Thais reforçou que um sinal importante é a retomada, pelo Ministério da Saúde, das ações de conscientização e divulgação da importância da vacina, contando com o apoio do Legislativo que também está se movimentando para esse trabalho. “Precisamos retomar aquela visão e todo aquele envolvimento dos brasileiros e brasileiras em torno do tema da vacinação. E que nos últimos anos, no período que a gente vem vivendo a pandemia, teve uma queda preocupante”, afirmou.
Para a superintendente-geral, o acesso à saúde é outro ponto de destaque, e muitas vezes os problemas de registro e cadastro não consistentes interferem nessa questão. Segundo ela, para o acesso ser maior, é preciso reforçar a atenção primária, de forma que essa atuação chegue à casa das pessoas, às comunidades, e que os profissionais estejam nas unidades de saúde, além da atuação dos agentes comunitários de saúde. “É preciso que a estratégia de saúde da família chegue à casa das pessoas entendendo a condição de saúde delas e encaminhando-as para os programas”, defendeu.
Segundo a coordenadora, a existência de vazios sanitários no Brasil contribui para a baixa cobertura. Ela explicou que, quando se analisam indicadores do Norte do país, certamente esses números são menores porque o acesso à saúde na região está prejudicado. “E há outra questão que é bastante importante comentar que é relacionada à dificuldade de manter o serviços básicos de uma atenção primária durante o período de pandemia. E, durante o período de emergência sanitária, onde todo foco foi para fazer tratamento dessa emergência, isso colocou em risco o sistema do pré-natal, a garantia das consultas mínimas, o próprio tratamento de condições crônicas, a adesão às consultas básicas e à vacinação”, ponderou.

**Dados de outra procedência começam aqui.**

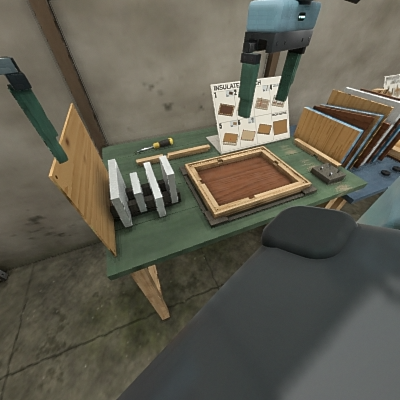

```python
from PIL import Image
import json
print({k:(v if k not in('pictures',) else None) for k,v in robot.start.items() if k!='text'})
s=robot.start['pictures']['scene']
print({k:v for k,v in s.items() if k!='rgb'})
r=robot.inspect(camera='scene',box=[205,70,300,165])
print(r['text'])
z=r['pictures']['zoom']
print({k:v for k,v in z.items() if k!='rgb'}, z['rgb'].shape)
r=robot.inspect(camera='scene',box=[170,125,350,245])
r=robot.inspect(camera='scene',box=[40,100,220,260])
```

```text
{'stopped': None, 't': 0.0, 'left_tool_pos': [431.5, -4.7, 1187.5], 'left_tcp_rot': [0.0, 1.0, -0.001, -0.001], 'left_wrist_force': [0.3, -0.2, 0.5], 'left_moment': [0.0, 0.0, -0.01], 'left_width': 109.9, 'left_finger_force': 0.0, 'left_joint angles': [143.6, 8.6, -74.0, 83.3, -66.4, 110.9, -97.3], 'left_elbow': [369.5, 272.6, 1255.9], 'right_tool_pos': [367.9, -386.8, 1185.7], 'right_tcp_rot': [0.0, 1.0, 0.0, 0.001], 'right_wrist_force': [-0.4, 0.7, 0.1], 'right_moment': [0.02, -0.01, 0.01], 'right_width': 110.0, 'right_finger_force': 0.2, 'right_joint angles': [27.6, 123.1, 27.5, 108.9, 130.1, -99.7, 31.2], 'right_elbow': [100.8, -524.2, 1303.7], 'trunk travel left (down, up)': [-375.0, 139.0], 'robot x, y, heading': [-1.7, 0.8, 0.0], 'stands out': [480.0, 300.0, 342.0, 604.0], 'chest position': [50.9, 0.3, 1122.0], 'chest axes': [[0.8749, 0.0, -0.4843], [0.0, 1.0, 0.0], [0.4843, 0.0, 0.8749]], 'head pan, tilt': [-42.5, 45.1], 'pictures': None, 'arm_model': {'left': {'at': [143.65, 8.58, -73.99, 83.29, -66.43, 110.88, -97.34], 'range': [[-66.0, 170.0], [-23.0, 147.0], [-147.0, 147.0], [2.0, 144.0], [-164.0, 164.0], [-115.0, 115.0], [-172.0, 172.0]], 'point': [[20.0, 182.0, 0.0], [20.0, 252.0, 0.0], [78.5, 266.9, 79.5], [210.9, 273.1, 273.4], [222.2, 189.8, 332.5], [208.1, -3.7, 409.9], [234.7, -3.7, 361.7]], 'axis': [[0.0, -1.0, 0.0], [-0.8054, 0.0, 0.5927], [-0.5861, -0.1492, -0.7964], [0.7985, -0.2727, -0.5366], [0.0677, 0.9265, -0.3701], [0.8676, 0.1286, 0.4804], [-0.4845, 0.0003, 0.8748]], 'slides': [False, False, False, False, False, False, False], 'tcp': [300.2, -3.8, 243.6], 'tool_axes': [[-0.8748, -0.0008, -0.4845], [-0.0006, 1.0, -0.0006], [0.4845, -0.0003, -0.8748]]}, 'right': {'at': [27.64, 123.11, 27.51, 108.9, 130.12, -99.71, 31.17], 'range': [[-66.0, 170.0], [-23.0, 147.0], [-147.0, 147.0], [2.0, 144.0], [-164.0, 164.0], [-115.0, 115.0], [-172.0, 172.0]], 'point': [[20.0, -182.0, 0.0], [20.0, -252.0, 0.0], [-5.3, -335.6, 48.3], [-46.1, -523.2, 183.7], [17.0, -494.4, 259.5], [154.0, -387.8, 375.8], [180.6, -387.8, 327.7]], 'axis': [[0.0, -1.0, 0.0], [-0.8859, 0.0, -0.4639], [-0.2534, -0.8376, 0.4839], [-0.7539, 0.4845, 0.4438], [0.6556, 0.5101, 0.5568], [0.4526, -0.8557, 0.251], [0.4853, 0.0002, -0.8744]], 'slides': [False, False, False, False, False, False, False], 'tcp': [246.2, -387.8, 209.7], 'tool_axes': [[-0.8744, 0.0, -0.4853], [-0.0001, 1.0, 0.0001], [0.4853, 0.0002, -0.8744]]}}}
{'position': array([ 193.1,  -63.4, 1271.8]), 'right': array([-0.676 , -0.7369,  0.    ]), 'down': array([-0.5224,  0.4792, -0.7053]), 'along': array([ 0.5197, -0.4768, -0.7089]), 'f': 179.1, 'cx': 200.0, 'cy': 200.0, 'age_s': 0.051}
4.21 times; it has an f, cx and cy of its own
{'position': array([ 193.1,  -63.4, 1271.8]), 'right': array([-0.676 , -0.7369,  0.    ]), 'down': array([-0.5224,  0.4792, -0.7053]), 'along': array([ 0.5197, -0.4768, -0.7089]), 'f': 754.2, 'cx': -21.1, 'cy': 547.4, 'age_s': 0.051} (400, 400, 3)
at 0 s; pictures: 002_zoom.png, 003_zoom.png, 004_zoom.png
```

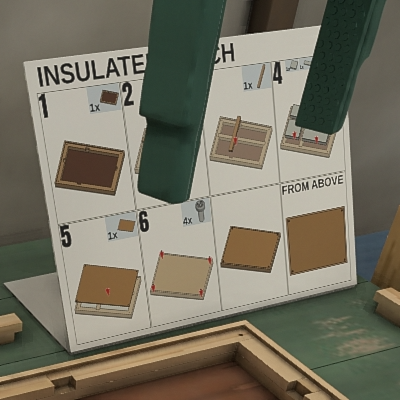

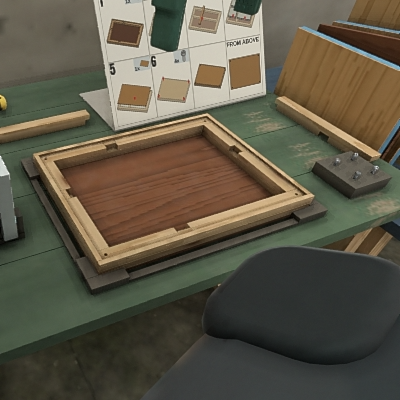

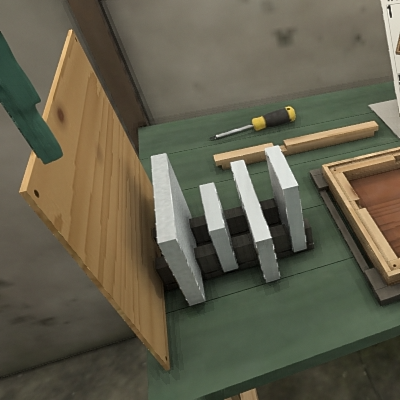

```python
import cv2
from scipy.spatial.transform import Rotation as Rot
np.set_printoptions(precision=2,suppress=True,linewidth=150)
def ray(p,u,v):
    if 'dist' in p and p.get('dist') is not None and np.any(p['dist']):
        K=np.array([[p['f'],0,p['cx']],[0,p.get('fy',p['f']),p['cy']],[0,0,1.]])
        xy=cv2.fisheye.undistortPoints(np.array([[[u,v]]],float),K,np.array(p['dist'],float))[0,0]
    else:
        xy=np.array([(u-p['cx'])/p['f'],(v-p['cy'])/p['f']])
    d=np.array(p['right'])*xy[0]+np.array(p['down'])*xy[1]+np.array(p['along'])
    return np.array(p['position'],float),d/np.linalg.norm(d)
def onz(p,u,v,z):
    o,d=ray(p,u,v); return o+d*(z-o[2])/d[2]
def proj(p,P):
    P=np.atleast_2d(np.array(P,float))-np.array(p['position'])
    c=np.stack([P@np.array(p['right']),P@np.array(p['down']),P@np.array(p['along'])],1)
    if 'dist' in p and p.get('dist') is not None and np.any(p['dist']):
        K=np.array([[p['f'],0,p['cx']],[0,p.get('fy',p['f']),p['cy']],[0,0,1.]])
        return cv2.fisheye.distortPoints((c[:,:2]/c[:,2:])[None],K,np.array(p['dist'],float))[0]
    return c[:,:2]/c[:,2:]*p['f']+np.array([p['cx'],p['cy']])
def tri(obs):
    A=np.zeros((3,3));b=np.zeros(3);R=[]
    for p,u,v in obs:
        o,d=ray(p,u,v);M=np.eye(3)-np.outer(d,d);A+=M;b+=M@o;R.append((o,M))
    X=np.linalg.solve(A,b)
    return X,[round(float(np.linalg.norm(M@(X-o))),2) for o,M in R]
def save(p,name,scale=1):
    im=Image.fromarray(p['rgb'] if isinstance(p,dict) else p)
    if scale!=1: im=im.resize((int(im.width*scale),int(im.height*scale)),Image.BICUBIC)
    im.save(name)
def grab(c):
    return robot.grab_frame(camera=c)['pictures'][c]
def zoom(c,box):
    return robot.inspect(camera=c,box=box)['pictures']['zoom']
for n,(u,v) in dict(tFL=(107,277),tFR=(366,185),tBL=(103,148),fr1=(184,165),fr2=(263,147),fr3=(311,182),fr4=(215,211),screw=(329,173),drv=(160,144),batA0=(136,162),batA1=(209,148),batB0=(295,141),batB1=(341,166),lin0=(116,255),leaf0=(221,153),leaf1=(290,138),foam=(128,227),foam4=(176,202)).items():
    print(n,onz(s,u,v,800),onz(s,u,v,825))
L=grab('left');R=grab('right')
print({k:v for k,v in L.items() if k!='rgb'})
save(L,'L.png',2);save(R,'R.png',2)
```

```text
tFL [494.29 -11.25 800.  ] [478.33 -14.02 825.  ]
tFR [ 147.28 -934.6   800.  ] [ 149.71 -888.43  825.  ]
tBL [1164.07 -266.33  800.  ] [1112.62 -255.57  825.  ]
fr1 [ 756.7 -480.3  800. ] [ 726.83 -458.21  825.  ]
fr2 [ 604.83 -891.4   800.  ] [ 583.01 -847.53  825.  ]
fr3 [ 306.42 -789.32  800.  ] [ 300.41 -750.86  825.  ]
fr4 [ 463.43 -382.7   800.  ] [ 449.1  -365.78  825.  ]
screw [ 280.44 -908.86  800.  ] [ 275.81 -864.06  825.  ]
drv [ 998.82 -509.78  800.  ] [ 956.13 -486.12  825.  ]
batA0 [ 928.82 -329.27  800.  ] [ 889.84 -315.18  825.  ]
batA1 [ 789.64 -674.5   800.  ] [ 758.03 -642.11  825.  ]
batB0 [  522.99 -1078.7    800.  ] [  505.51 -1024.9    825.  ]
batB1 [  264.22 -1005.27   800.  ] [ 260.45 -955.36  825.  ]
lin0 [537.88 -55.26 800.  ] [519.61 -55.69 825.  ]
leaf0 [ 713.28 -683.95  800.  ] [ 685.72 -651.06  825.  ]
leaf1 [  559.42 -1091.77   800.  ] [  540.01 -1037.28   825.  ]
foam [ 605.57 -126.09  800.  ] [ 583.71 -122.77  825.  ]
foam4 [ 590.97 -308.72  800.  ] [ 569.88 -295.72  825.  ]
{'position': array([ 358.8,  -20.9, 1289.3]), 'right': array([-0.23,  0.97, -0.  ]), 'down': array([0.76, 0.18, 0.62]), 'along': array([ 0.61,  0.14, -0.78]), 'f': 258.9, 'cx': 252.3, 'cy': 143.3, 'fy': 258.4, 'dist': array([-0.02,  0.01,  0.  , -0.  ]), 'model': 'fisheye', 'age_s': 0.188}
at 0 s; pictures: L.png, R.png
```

Para a coordenadora da Assessoria Clínica do Instituto de Tecnologia em Imunobiológicos da Fundação Oswaldo Cruz (Bio-Manguinhos/Fiocruz) e do Projeto de Reconquista das Altas Coberturas Vacinais, Maria de Lourdes Sousa Maia, não existe uma única causa para a baixa cobertura vacinal. Segundo ela, a sociedade passa por momentos diferentes que interferem nesse movimento, além de haver doenças que já não aparecem tanto dando a ilusão de que estão completamente eliminadas, como a poliomielite e o sarampo por exemplo.

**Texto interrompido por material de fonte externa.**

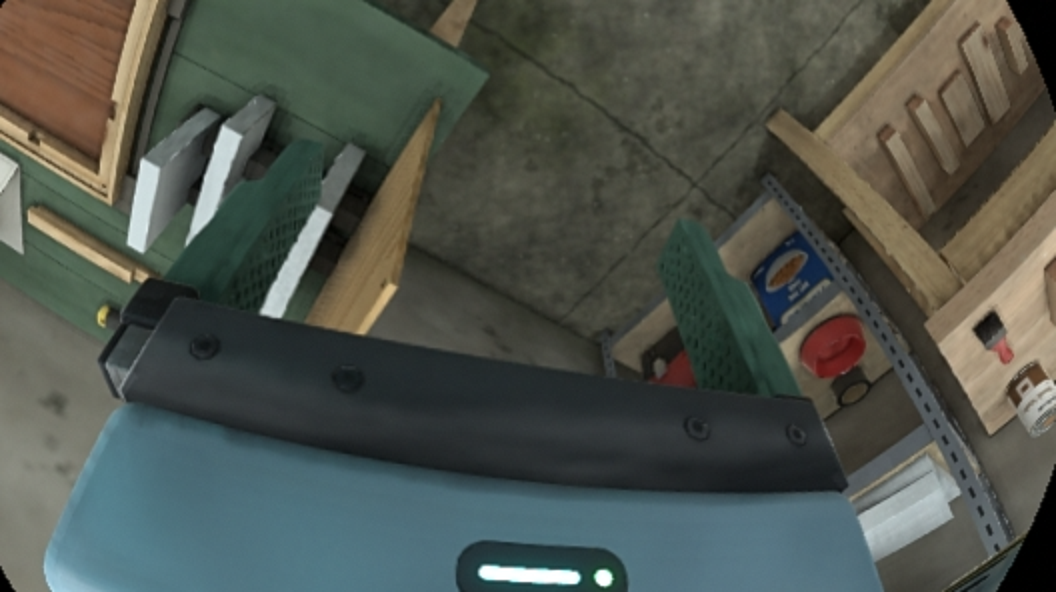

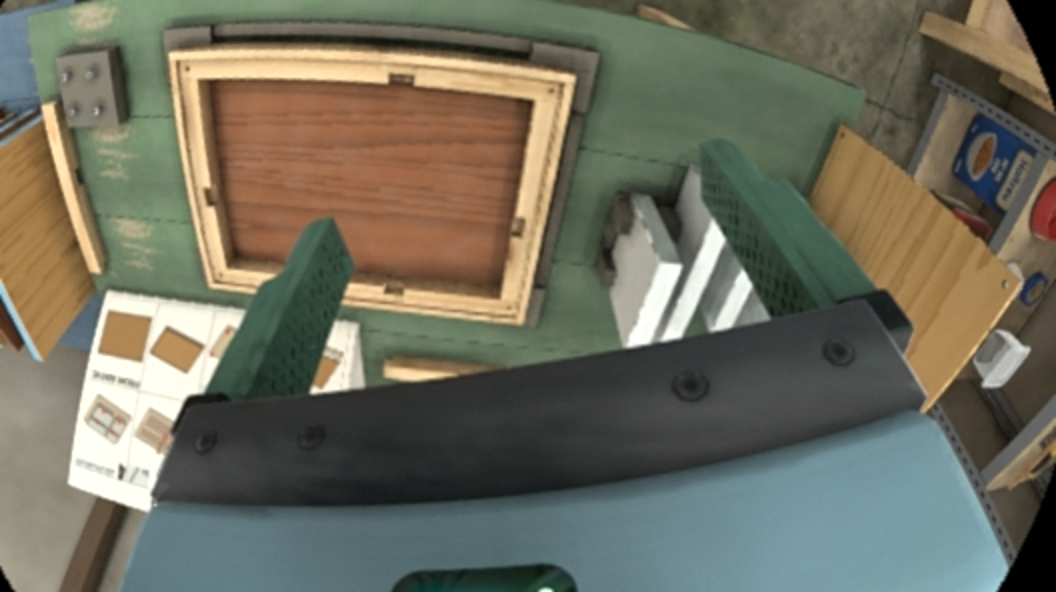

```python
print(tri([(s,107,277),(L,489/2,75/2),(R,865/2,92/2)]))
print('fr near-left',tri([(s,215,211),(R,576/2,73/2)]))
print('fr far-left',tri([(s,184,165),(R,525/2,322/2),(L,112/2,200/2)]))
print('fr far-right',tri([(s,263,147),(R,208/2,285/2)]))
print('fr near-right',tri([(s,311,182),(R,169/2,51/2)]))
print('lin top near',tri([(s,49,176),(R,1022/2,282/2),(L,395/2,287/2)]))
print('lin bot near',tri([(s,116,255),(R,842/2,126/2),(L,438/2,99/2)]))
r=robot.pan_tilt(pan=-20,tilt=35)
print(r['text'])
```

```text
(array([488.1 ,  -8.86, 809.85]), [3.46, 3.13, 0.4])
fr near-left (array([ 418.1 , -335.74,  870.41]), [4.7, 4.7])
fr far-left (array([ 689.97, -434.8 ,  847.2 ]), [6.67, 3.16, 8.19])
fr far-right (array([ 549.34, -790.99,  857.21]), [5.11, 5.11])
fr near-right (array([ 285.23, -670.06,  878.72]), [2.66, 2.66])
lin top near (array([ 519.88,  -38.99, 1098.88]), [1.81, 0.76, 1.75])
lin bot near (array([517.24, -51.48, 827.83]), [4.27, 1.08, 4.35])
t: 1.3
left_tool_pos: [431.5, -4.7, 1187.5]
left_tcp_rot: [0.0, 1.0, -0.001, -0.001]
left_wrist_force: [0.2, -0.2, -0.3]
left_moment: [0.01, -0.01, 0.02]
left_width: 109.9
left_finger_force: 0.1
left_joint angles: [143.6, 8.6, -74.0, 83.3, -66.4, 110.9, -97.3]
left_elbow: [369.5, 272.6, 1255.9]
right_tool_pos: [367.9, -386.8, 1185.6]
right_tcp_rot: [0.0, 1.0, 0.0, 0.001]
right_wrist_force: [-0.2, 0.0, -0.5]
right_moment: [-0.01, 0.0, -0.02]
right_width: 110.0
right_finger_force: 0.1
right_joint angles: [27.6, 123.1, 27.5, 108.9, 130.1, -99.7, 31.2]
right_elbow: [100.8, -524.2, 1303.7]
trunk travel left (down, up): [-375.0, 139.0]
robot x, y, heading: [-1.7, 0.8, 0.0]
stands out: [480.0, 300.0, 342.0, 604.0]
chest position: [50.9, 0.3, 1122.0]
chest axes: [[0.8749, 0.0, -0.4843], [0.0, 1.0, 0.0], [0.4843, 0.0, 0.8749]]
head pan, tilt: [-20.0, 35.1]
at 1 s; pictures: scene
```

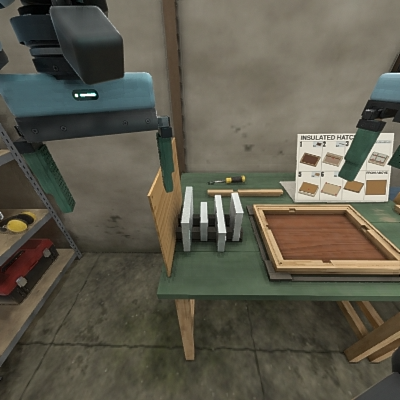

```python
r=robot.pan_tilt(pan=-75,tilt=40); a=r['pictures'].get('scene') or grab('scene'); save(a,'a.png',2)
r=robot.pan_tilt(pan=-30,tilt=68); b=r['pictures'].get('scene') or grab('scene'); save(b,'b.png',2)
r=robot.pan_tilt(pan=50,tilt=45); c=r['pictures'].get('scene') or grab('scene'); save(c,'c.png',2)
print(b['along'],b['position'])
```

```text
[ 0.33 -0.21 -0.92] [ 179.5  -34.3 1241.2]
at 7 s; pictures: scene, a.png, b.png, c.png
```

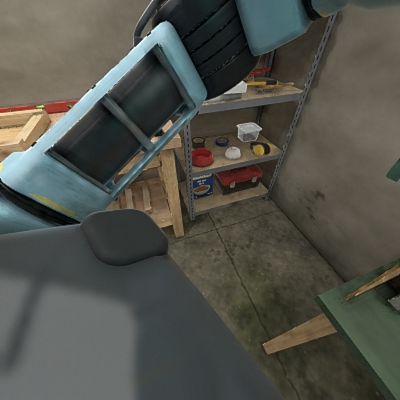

“E hoje a sociedade é movida por fake news. Temos profissionais de saúde também desacreditando da eficiência da vacina e ajudando a propagar essa ideia. Junto a isso temos a ausência de doenças no país, exatamente por termos sempre altas coberturas vacinais, e as mães com outras preocupações que ocupam lugar. Para melhorar isso, é preciso um movimento estruturante no território, que é onde as coisas acontecem, com os profissionais sendo protagonistas desse papel e o secretário, o município, assumindo isso. Ou seja, um controle social mais efetivo para que a gente possa realmente retomar o caminho”, avaliou.
Por meio de nota, o Ministério da Saúde informou que ampliar as coberturas vacinais é prioridade da nova gestão da pasta. Segundo o ministério, desde o início de 2023, uma série de ações vem sendo realizadas para reconstrução do Sistema Único de Saúde (SUS), o restabelecimento da confiança nas vacinas e da cultura de vacinação do país. A Coordenação-Geral do PNI passou a ser um departamento, fortalecendo a estrutura e as estratégias para ampliar as coberturas vacinais.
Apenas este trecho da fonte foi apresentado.